There you go, I have finally read my first Dickens. I am glad that my first experience turned out so pleasant, and I am looking forward to reading a few more works by him. Looking back at the first pages of the book again, I can’t help but think how surprised I was with Dickens’ language and wonderful characters. Yes, sometimes Oliver was intolerably gullible and overly nice; and yes, maybe the fact that he met his long-lost relatives left and right was a little too much even for a coincidence.  However, I never got annoyed , which is pretty amazing, because I am rather sensitive to things like that.

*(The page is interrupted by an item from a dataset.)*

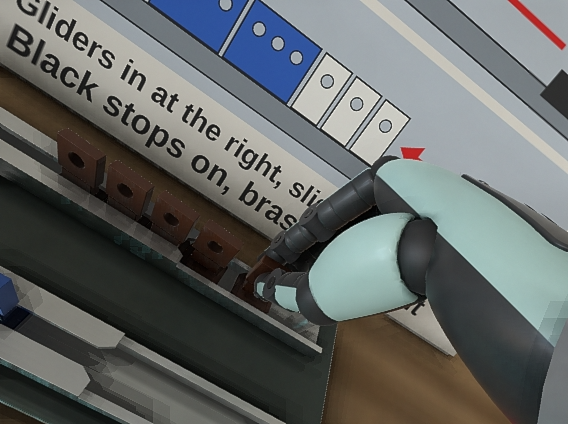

I heard a lot of people had problems with Dickens’ language, finding it sometimes too dry or sometimes too preachy. Personally I find that Dickens’ way of expressing his ideas and beliefs id actually what drew me into the story. I loved strong sarcasm, evident opinions on social stratification and poor living conditions, and somewhat dark humor in places where it is most appropriate. When it came to his storytelling, I didn’t think the story dragged at any point, the way I usually felt with some classics that focused on fruity prose and number of pages. Like I said, sometimes it was hard to believe that Oliver, who grew up on nothing but mistreatment and abuse, could turn out so sweet and innocent. He was almost too perfect of a representation  of innocence, taking into consideration that he never was corrupted by all the evil around him. Yes, many of Dickens’ characters might seem a bit too black and white, but I found it rather fitting for what he had been trying to achieve here.

I think I will invest some more time into discovering Dickens’ genius. Few of his books that caught my eye and that are squeezing their way into my reading list are The Christmas Carol, Bleak House, and The Old Curiosity Shop. I just hope I will like them as much as I liked Oliver Twist. Actually, I can see myself re-reading this one a couple of years from now.


  1. Thanks for your review. I enjoyed A tale of Two Cities but hadn’t heard good things about Oliver Twist. I think I will add it to my reading list after all.

  2. I enjoyed the sarcasm and dark humor as well! I wasn’t expecting it.

  3. @Livingdelilah I heard that a lot of people struggle with A Tale of Two Cities. It’s great to know that you liked it. I definitely recommend to give Oliver Twist a shot. It seems like most readers fall into two categories: those who love it, and those who hate it. 🙂 One way to find out for sure is to try the book yourself. Good luck!

    @Katy F. I was totally surprised to see Dickens as a great entertainer. I always imagined his books boring and dry. Proved me wrong!

  4. Jillian · ·

    I still can’t bring myself to finish this one. I need to.

    I want to understand Dickens also. I’ve just gotten a copy of the Tomalin biography (about his affair with Nelly Ternan.)

    I might read that before finishing Oliver Twist

  5. @Jillian

    It happened to me before. There is a book others love, but I just can’t stand reading it. Maybe his other works would appeal more to you. Thankfully, Dickens was rather productive when it came to writing. 🙂

  6. netlinking…

    […]Oliver Twist Readalong: Final Thoughts « Tasseled Blog[…]…

  7. I love it too, even more now that it settled in a little in my mind. I am planning to reread it for my Dickens project someday, so that is something to look forward to.